Even under the Yale article’s dubious claims about more drought, research consistently shows that under higher levels of carbon dioxide, plants use water more efficiently.
This means that plants will still thrive, even if some areas become arider as Yale Climate Connections speculates.
The Yale article comes closest comes to supporting its central claim with any facts when it cites a single study showing minor declines in some nutrients for rice grown under higher CO2 conditions.
That Yale article failed to note, however, that rice yields grow substantially under higher CO2 conditions. More rice production from the same plot of land will logically lead to less nutrient uptake per rice kernel.
This can be mitigated by a corresponding increase in fertilizer usage. Even without more fertilizer usage, the benefits of significantly more rice production outweigh the harms of minor declines in micronutrients per kernel.
Yale Climate Connections deceives its readers when it publishes a misleading title and fails to back up its alarmist claims with scientific evidence.
The scientific consensus regarding atmospheric carbon dioxide stands – more carbon dioxide in the air benefits plants and crop yields.
Read more at Climate Realism
The only people who have confidence in the uber-leftwing Yale Climate Connections are Biden voters that can’t stop listening to PBS “All Things Considered”.
On the subject of ‘too much of a good thing is bad for you,’ does that also apply to a Yale education?
It would appear so.
Yale can only be right if the very, very unlikely theory of anthropogenic global warming proves to be correct. That’s in its worse case scenario, so add a few more verys to that.
Otherwise, the science is settled. Carbon dioxide is not only good for plants, but essential for them and today’s plants are living in what is essentially still CO2 drought conditions.
As someone actually involved in agriculture and horticulture, I’ll go with the proven science, thank you.
Yale was once known as a top tier university. Now it seems to have traded that reputation for becoming a top tier center of dogmatic belief in non-science, abandoning the (formerly) cherished role of universities in fostering critical thinking.

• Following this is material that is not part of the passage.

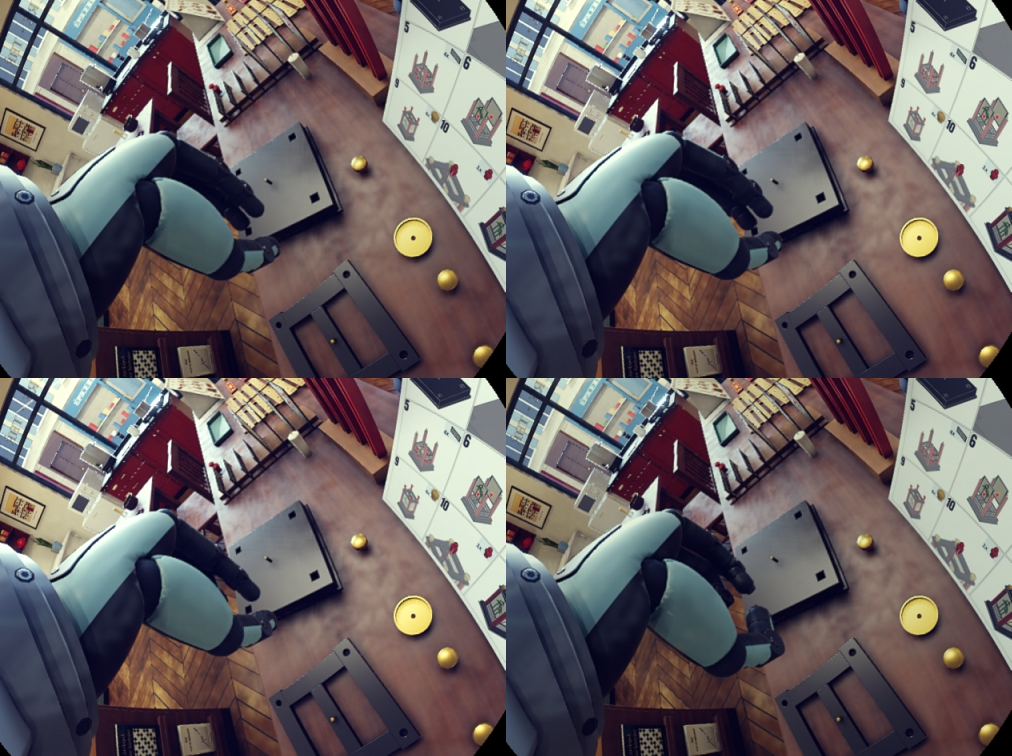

So how much Tax Payers Dollars were shelled out to Yale for this Fake Study in the first place? More reasons to cut back on their bank accounts
Better tell the greenhouse growers that CO2 harms plants. Because they use it as fertilizer by burning natural gas and letting a portion of the exhaust into the building to boost the CO2 because the plants grow faster and are healthier as a result.
Practical experience vs. Yale science.
Common sense wins again.
To say that CO2 is a pollutant is just absolute Garbage. Saying that indicates insanity or if you pretend to know anything you’re am outright liar. The tees you see around you evolved at a time when CO2 was much higher than it is now. 2000 Ppm for deciduous and 4000 Ppm for coniferous. These people cannot be taken seriously.
Charles MacKay would thank Yale Climate Connections for proving his point.